This section is from the book "Time Out for Living", by Ernest DeAlton Partridge and Catherine Mooney. Also available from Amazon: Time Out for Living.
Robinson Crusoe had to work nearly all the time in order to keep alive. His method of getting food was necessarily so crude that it took him a large part of his waking hours to keep from being hungry. In order to get a new pair of shoes he had to kill an animal, laboriously turn its skin into leather, and cut and fashion some kind of makeshift footwear. He had to raise and store his food, make his own clothing, and even design his odd umbrella. He probably enjoyed working because he had nothing else to do. In his leisure time he seems to have had no other amusement than talking to his parrot.
His story seems to be a sad one, yet we gather from the famous book that Crusoe really enjoyed life. He had to figure out ways of doing things. Then, too, he was his own master. He could do what he wanted whenever he wished; but the penalty he paid for his leisure and perfect independence was that the only thing he could do when his chores were done was talk with his parrot. He led a solitary life.
Like Crusoe, our remote ancestors gave up a solitary way of living as soon as they could, and came together in tribes. Probably it would be more correct to say our ancestors never lived a solitary or lonely life. Even animals flock together. Our ancestors were more intelligent than the animals and so they divided the work of the tribe among its members. For example, someone probably spent most of his time watching for the approach of an enemy. Even some of the less fierce animals, the herbivorous groups, protect themselves in this way. When the herd is eating grass, one member will stand guard to give warning of an approaching lion, tiger, or other carnivorous animal. In the same way our ancestors probably made standing guard one of the first divisions of labor, one of the first professional occupations. They little realized that these guardians would eventually become so powerful that they would turn some of the tribe of free cave men into slaves. But this they did. Modern dictators resemble them in this respect.
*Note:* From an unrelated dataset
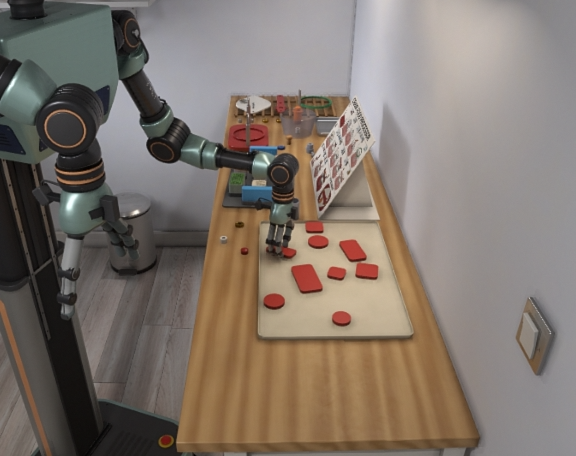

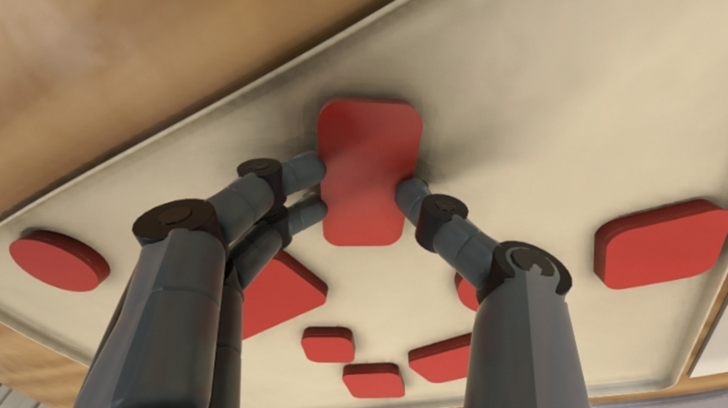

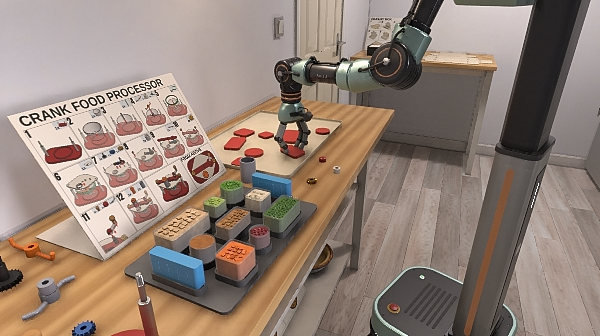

Worlds without End. The Higher You Climb, the Farther Back Is the Horizon.
In the course of time our ancestors created other occupations besides standing guard. There are beautiful drawings in the caves of France and Spain which were made ten or twenty thousand years ago. They are so well done that even at that remote time persons who had artistic ability must have been allowed to devote much of their lives to the drawing of pictures.
We know that about five thousand years ago the people who lived on the shores of the Mediterranean began to make real progress in their way of living. More and more they divided the work of the community among its members. Some built houses, some farmed the land, and some became soldiers instead of sentinels. Now we have so many occupations - plumbing, engineering, storekecping, teaching, and so on - that we forgot there was a time when life was almost as simple and solitary as it was for Robinson Crusoe. The division of labor gave communities soldiers with spears, shields, and helmets. It gave them farmers, fishermen, and builders. Those who spent all their time designing and building houses became so expert that they constructed some wonderful buildings. Artists, who were fed and clothed so that they might devote all their time to painting pictures and carving statues, produced some works which we now treasure in our museums. During this time trade developed. At first, trade was carried on by barter. That is, an ax may have been exchanged for some wool, or a bag of salt for some grain. Later, money came into use.

Cave-man Drawings. Leisure made them possible.
We now think that the majority of the people in those days did not have any more leisure with this increase of civilization than they had had before. They were obliged to work from daylight to darkness, and when their chores were done they did not even have a parrot to talk to. In some respects the history of our ancestors has been tragic.
All of the members of the community did not live so hard a life. A few of the rich and powerful had leisure. The kings and governors lived in great buildings, guarded by soldiers, and had the best the country could produce.
As civilization developed, the amount of happiness of the few grew greater and, in many cases, the amount of happiness of the many grew smaller. The kings and governors, in order to seize land and wealth, would go to war. The poor people had to do the fighting. If the king was successful, he brought back captives and used them as slaves. If the enemy won, the people, if they were not killed, were taken away as slaves. So there began a new kind of life in our family history, when many men in Europe, especially those on the shores of the Mediterranean, were either slaveholders or slaves or so wretchedly poor that they were like slaves.

Houses of Early Lake Dwellers.
In time, cities grew up. Later, wealthy rulers made their cities beautiful. In the Roman Empire, marble temples were built. Stone-lined canals brought water to the cities from great distances. Beautiful columns and handsome round arches carried these canals, called aqueducts, over valleys. The Romans built thousands of miles of paved roads in the Mediterranean region and as far north in Europe as Scotland. Yet the majority of men and women had no time for fun - and leisure. Either they were slaves or they worked as hard as slaves. The uncivilized people on the islands in the Pacific Ocean were probably happier than the majority of the people who walked on Roman roads.
Then came the fall of Rome (476 a.d.). The collapse of the Roman Empire left in its wake poverty, misery, and ignorance.

A Roman Aqueduct. Few people had leisure in the days when this was built.